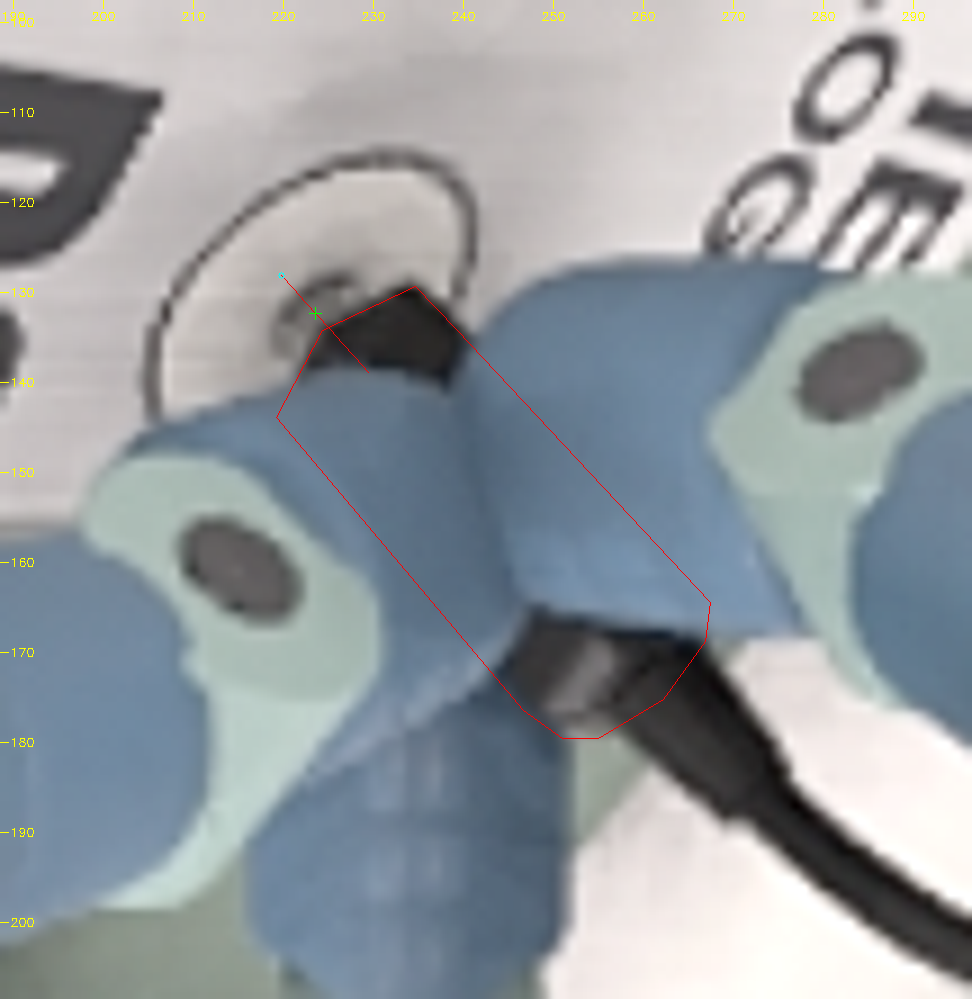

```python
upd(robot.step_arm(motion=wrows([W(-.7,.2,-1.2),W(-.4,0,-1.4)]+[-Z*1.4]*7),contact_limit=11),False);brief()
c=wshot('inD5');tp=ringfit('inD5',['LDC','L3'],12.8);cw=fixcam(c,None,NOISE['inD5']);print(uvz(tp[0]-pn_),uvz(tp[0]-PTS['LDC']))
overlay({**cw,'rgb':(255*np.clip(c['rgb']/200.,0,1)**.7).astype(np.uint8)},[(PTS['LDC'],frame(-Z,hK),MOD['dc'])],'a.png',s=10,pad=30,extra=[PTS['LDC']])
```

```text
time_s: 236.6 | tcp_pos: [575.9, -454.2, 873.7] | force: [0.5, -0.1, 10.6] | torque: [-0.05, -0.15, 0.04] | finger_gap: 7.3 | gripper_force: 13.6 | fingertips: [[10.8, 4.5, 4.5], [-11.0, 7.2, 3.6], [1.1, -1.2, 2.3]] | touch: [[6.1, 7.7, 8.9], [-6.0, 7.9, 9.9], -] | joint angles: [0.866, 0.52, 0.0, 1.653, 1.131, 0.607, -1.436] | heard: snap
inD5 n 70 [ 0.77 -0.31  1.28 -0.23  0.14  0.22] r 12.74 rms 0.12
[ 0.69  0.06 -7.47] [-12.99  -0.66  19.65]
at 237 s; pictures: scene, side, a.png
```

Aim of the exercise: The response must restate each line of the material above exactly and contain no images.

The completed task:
```python
upd(robot.step_arm(motion=wrows([W(-.7,.2,-1.2),W(-.4,0,-1.4)]+[-Z*1.4]*7),contact_limit=11),False);brief()
c=wshot('inD5');tp=ringfit('inD5',['LDC','L3'],12.8);cw=fixcam(c,None,NOISE['inD5']);print(uvz(tp[0]-pn_),uvz(tp[0]-PTS['LDC']))
overlay({**cw,'rgb':(255*np.clip(c['rgb']/200.,0,1)**.7).astype(np.uint8)},[(PTS['LDC'],frame(-Z,hK),MOD['dc'])],'a.png',s=10,pad=30,extra=[PTS['LDC']])
```

```text
time_s: 236.6 | tcp_pos: [575.9, -454.2, 873.7] | force: [0.5, -0.1, 10.6] | torque: [-0.05, -0.15, 0.04] | finger_gap: 7.3 | gripper_force: 13.6 | fingertips: [[10.8, 4.5, 4.5], [-11.0, 7.2, 3.6], [1.1, -1.2, 2.3]] | touch: [[6.1, 7.7, 8.9], [-6.0, 7.9, 9.9], -] | joint angles: [0.866, 0.52, 0.0, 1.653, 1.131, 0.607, -1.436] | heard: snap
inD5 n 70 [ 0.77 -0.31  1.28 -0.23  0.14  0.22] r 12.74 rms 0.12
[ 0.69  0.06 -7.47] [-12.99  -0.66  19.65]
at 237 s; pictures: scene, side, a.png
```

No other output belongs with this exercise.